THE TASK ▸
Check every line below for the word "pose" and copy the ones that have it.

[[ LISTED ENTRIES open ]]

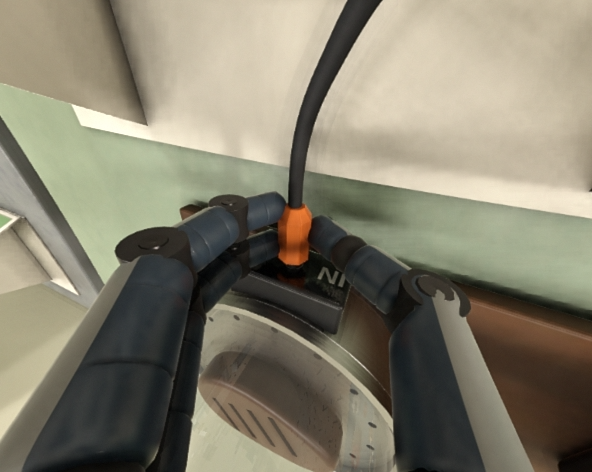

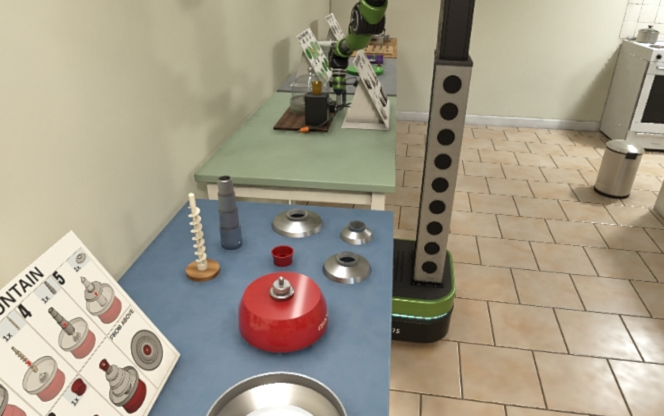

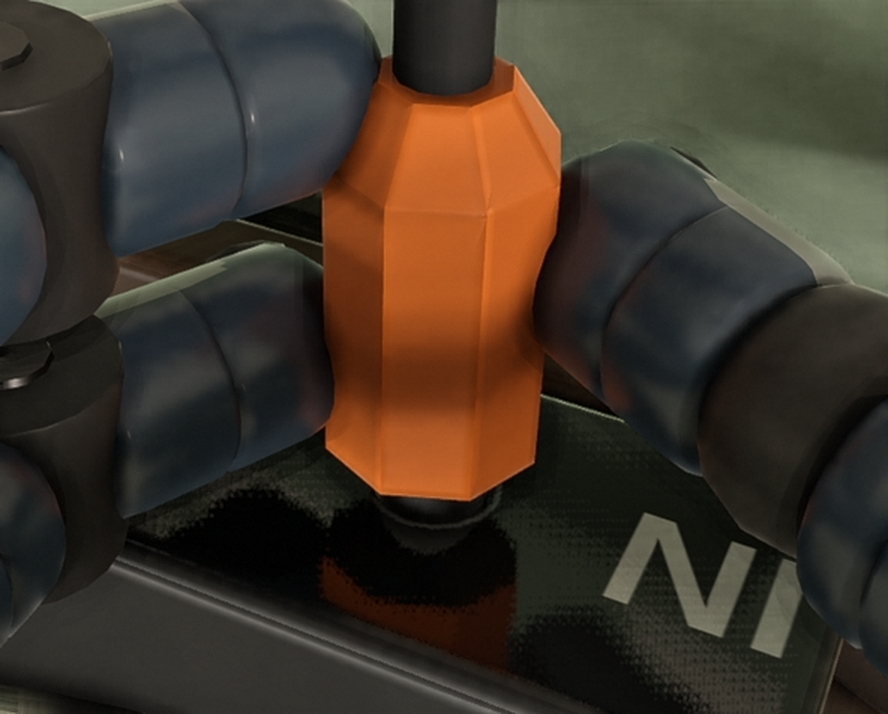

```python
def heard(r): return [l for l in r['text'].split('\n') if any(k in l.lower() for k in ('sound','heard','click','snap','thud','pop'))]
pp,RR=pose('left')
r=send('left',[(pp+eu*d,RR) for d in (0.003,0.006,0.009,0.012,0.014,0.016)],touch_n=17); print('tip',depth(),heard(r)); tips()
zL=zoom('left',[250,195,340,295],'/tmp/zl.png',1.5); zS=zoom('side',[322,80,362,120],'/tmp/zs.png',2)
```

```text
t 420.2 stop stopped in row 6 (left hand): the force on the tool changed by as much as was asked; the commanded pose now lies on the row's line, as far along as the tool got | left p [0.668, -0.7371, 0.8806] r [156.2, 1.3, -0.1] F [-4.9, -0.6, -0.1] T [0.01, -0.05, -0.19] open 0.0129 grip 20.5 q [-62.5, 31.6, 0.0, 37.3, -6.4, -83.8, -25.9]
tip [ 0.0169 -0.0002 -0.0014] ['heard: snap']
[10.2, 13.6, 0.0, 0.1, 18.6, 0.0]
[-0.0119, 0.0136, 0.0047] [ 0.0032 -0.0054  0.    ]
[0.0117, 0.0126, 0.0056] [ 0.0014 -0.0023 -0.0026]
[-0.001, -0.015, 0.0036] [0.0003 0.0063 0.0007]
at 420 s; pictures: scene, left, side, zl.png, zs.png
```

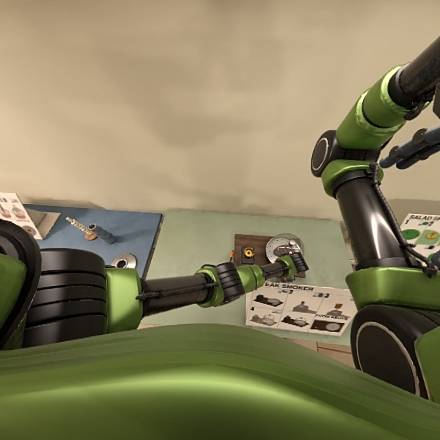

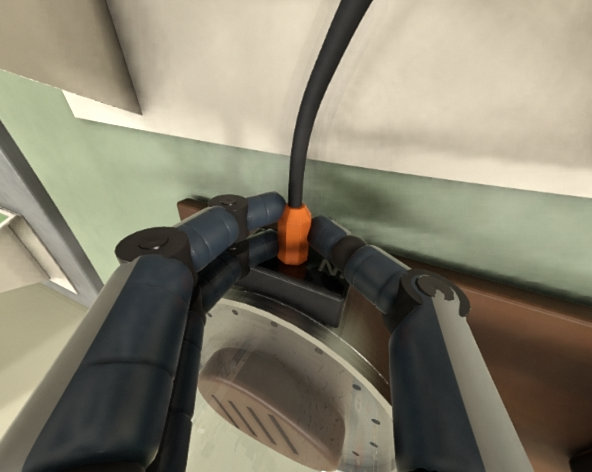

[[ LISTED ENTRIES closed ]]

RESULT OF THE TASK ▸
pp,RR=pose('left')
t 420.2 stop stopped in row 6 (left hand): the force on the tool changed by as much as was asked; the commanded pose now lies on the row's line, as far along as the tool got | left p [0.668, -0.7371, 0.8806] r [156.2, 1.3, -0.1] F [-4.9, -0.6, -0.1] T [0.01, -0.05, -0.19] open 0.0129 grip 20.5 q [-62.5, 31.6, 0.0, 37.3, -6.4, -83.8, -25.9]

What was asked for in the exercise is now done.